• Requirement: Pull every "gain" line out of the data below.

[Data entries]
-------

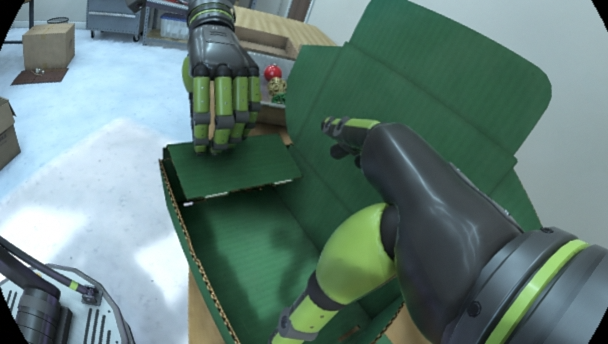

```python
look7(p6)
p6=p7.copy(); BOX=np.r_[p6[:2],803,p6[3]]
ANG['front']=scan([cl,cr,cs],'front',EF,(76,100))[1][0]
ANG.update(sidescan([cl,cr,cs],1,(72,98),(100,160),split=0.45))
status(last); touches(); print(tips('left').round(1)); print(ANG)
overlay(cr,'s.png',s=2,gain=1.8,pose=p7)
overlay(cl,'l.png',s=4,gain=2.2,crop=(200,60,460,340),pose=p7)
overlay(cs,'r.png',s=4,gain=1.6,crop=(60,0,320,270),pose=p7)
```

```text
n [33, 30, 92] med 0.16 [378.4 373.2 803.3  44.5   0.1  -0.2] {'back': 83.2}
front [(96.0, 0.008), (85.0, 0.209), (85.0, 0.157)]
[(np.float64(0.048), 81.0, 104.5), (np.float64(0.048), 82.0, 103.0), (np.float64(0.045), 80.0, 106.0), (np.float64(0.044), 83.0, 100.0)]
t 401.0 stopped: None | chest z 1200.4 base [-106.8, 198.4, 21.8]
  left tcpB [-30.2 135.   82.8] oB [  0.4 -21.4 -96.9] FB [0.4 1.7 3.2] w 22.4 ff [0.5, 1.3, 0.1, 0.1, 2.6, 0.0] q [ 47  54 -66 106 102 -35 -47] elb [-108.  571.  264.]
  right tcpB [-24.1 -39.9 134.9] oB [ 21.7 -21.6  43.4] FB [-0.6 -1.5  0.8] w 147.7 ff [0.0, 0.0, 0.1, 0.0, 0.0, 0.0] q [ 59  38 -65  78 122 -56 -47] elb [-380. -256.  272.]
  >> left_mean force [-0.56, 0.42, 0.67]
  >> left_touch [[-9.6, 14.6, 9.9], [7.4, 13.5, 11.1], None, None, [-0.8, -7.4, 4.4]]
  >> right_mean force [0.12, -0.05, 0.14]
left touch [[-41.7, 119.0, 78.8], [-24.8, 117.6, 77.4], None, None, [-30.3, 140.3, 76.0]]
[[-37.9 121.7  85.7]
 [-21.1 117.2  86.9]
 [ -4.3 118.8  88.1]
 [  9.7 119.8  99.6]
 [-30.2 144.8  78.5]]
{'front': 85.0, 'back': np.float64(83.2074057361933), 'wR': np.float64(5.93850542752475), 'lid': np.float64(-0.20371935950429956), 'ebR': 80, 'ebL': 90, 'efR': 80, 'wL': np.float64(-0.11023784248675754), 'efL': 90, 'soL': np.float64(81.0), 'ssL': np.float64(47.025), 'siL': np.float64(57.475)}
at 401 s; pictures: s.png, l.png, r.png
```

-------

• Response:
overlay(cr,'s.png',s=2,gain=1.8,pose=p7)
overlay(cl,'l.png',s=4,gain=2.2,crop=(200,60,460,340),pose=p7)
overlay(cs,'r.png',s=4,gain=1.6,crop=(60,0,320,270),pose=p7)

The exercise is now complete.